During the holidays — when available time shrinks and gifts multiply — this failing is particularly obvious.
I start well. I wrap presents as I buy them in paper and ribbon that coordinate with my tree's colors — lately teal and bronze. I take my time. I make a nice tag, signed with a color-coordinated pen in my best penmanship. I top it off with a glittery angel or sparkly ornament.
However, as the season wears on, my wrap jobs degenerate. They go from looking respectable, to passable, to the dog did it. Soon I'm dashing (at times through the snow) to an all-night superstore for cheap snowman paper and a bag of sticky bows. When those supplies dwindle, and I'm out of paper, ribbon, tape or all three, I improvise.

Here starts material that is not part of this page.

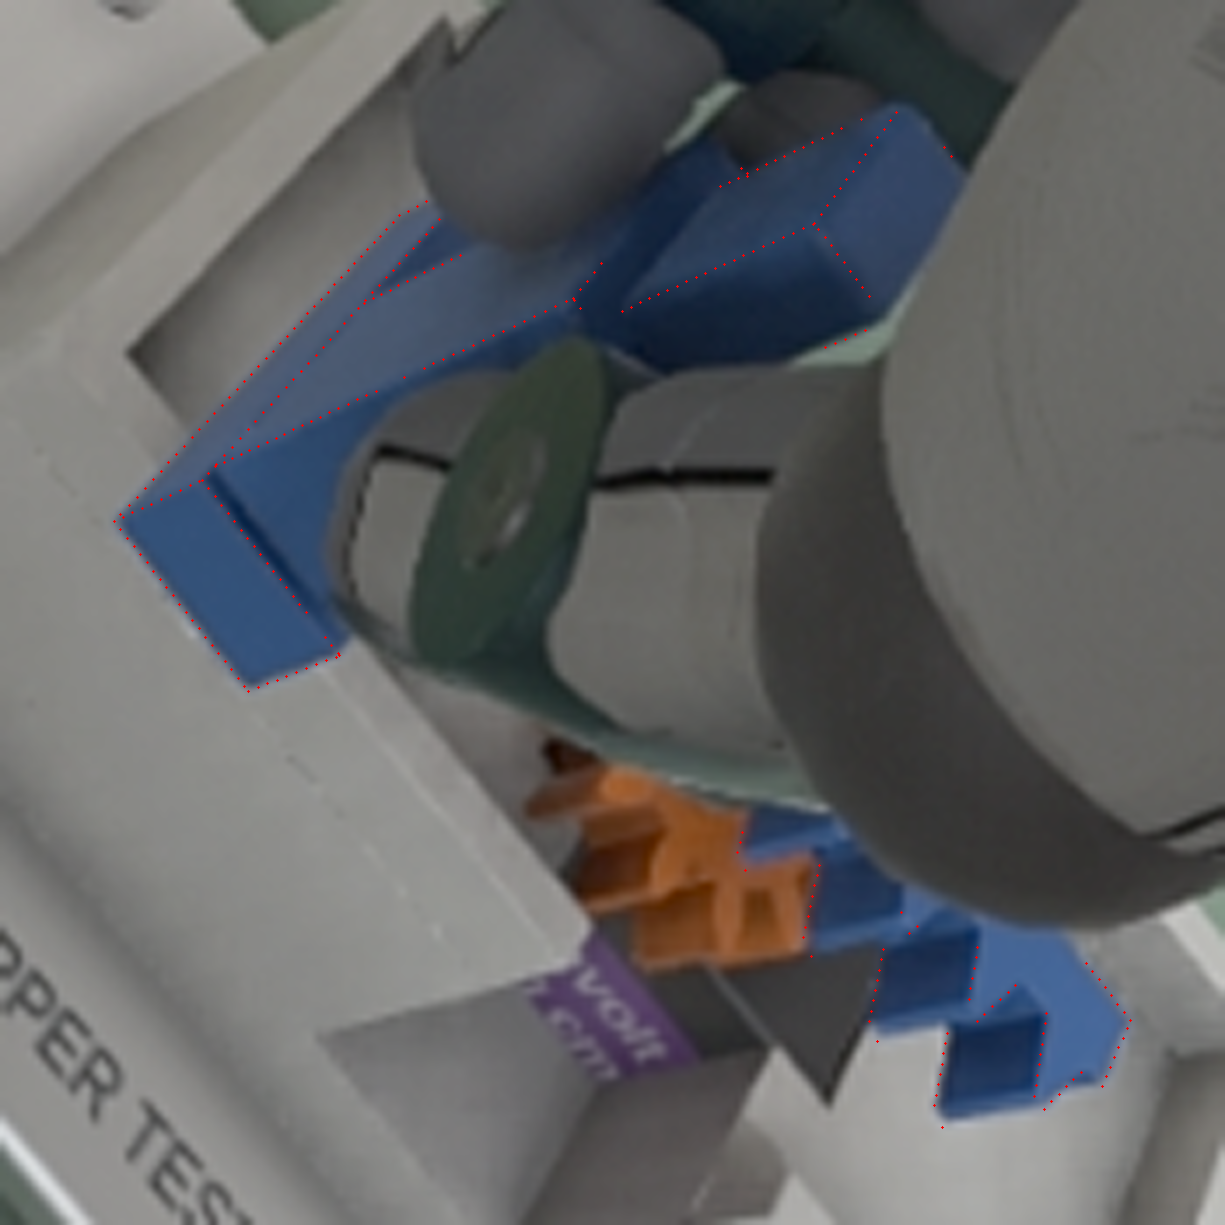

It is the North Pole opposite of gracious.
“The presentation is what speaks to people,” Nicholas Kniel, owner of Nicholas Kniel Fine Ribbons & Embellishments, of Atlanta, is telling me over the phone when I call to get a gift wrap pep talk.

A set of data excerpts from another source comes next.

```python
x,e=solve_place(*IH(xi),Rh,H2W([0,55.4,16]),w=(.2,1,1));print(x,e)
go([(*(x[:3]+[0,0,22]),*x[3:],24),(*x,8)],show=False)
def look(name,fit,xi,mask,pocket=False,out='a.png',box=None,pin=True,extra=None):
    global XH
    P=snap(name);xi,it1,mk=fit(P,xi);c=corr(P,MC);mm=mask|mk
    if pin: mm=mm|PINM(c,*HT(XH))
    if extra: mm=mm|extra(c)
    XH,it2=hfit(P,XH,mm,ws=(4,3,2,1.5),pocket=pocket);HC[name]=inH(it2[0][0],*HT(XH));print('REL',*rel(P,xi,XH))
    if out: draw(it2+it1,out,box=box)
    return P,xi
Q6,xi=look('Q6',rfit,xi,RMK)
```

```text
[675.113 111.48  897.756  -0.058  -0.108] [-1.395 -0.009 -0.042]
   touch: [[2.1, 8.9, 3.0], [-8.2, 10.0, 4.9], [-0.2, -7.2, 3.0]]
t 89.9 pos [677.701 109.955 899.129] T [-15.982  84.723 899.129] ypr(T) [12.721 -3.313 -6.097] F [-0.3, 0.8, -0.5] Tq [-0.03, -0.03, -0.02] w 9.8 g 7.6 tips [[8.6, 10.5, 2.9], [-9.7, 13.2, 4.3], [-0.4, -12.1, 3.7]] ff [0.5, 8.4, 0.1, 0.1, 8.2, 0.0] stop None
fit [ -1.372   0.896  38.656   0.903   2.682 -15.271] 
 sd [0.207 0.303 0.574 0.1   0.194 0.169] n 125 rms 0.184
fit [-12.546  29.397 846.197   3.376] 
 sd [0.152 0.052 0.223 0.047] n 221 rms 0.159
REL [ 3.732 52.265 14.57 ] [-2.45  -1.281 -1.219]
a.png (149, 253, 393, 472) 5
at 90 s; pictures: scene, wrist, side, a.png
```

“The gift wrap is what everyone notices first. It should get as much thought as the gift. But it's often the last thing people think about,” said Kniel, who opened his uber-chic gift wrap store in 2000 after studying fashion design.

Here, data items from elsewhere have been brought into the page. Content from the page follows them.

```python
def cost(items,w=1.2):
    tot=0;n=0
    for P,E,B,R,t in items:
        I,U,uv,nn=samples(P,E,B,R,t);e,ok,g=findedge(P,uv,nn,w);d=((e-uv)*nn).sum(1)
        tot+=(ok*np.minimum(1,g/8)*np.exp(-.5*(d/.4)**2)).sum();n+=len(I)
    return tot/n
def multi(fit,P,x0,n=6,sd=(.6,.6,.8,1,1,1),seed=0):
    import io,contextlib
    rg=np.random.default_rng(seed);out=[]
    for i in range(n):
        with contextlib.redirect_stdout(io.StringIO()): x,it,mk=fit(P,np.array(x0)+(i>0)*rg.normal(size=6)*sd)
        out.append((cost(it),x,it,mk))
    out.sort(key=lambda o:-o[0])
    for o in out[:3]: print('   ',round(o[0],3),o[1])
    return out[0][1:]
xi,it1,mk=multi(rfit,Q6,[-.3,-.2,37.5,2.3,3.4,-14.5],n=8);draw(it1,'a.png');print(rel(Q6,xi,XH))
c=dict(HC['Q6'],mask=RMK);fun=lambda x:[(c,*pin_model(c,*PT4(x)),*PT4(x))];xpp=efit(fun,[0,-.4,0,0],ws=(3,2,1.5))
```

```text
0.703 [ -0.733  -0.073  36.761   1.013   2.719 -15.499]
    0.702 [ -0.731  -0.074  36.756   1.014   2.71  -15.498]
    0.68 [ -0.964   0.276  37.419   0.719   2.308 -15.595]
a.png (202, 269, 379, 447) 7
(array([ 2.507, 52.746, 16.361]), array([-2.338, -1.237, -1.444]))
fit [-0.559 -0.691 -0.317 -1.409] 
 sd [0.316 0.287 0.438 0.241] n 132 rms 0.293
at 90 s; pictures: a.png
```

Besides stocking unusual ribbons, feathers, buttons, embellishments and other wrapping materials, his store has evolved to offer custom gift-wrapping, and gift-wrapping classes. For those who can't make class, here are some ways Kniel says we can upgrade our presentations:
•Get your stuff together. Have a dedicated wrapping box or tray to keep all supplies together, “so when you go to wrap, you don't go to four rooms,” Kniel said.
•Choose a signature color scheme. Pick a gift-wrap palette that works year round, not just during the holidays. Pick two colors you like that go with your home decor, say ivory and crimson, or teal and black. Then add a metallic. Stock up on solid-colored paper and ribbon in all those colors, and you'll be set for Christmas, birthdays or weddings.
•Coordinate your wrapping to go with your tree. And coordinate your tree to go in your home. Don't feel obliged to use red and green, especially if your home is purple and orange, said Kniel. Use orange wrapping with purple bows.
•Make your own gift tags. Use the scrap ends of gift wrap. Affix the gift wrap to plain card stock using spray adhesive. Make a hole with a tag punch, thread ribbon through and you have a coordinating tag that looks chic. Hint: Do your tags before you need them, so they're handy when you're wrapping in the heat of moment.